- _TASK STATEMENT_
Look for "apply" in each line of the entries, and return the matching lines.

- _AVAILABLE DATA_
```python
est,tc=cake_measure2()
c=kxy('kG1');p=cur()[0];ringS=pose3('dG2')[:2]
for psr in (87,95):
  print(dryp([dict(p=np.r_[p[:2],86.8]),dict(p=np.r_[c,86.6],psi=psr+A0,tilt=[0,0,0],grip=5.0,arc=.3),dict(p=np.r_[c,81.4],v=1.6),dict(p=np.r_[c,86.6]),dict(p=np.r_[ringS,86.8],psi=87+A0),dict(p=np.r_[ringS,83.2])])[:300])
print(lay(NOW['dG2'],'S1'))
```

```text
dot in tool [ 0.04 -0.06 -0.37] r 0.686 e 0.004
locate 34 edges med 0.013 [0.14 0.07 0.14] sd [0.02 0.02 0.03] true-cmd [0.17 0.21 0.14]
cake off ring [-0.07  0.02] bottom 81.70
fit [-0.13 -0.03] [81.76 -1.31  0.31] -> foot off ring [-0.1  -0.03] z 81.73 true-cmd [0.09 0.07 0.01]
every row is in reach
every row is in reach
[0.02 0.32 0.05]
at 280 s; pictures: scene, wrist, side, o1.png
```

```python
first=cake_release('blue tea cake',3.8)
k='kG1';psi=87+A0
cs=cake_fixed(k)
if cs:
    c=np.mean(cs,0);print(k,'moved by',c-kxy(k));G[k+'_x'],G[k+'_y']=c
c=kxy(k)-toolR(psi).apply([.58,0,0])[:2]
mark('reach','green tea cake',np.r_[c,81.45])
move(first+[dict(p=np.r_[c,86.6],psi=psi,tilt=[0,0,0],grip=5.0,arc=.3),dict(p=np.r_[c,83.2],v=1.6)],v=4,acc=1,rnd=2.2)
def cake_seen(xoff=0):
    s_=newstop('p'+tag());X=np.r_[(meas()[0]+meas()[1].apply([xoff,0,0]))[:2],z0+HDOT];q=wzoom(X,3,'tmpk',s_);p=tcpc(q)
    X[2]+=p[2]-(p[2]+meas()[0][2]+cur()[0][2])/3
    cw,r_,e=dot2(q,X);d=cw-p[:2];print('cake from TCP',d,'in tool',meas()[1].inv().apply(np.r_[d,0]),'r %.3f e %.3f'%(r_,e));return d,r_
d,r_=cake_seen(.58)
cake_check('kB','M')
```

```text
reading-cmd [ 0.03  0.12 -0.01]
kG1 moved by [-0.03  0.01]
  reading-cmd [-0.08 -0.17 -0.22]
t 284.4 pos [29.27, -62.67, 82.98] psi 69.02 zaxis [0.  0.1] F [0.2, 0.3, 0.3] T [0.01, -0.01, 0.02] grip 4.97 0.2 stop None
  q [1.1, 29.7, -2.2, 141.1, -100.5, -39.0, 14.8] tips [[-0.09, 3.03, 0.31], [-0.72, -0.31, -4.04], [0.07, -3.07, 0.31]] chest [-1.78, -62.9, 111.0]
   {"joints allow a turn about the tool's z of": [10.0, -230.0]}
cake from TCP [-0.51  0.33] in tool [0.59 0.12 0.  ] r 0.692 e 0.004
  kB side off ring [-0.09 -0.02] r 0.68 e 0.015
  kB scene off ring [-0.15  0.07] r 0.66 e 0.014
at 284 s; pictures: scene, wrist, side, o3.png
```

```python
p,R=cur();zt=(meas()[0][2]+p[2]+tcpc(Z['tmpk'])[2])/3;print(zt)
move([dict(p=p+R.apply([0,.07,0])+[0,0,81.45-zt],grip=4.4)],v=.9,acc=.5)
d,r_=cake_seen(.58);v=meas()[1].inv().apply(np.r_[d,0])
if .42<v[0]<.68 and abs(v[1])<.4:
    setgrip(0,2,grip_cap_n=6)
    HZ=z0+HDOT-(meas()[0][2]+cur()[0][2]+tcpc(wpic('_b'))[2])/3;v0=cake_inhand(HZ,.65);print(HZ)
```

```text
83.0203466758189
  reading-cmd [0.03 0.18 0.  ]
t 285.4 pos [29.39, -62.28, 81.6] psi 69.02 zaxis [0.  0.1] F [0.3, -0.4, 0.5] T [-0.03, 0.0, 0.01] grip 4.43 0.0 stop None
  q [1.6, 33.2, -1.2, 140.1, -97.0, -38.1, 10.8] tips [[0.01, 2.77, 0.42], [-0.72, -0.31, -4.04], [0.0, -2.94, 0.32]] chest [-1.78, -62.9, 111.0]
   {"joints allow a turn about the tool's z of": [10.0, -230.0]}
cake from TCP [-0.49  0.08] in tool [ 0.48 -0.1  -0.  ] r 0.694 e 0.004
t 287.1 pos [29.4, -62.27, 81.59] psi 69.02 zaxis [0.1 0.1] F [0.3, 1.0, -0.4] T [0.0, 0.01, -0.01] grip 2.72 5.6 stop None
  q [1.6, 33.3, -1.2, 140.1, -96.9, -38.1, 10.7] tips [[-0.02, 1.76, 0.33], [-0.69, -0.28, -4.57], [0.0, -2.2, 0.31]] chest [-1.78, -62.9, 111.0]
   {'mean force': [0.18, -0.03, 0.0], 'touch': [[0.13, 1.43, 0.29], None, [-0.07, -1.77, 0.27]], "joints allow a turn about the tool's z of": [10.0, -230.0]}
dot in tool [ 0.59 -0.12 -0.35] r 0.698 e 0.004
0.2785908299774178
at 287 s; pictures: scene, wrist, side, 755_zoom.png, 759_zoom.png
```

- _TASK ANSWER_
c=kxy(k)-toolR(psi).apply([.58,0,0])[:2]
    s_=newstop('p'+tag());X=np.r_[(meas()[0]+meas()[1].apply([xoff,0,0]))[:2],z0+HDOT];q=wzoom(X,3,'tmpk',s_);p=tcpc(q)
    cw,r_,e=dot2(q,X);d=cw-p[:2];print('cake from TCP',d,'in tool',meas()[1].inv().apply(np.r_[d,0]),'r %.3f e %.3f'%(r_,e));return d,r_
move([dict(p=p+R.apply([0,.07,0])+[0,0,81.45-zt],grip=4.4)],v=.9,acc=.5)
d,r_=cake_seen(.58);v=meas()[1].inv().apply(np.r_[d,0])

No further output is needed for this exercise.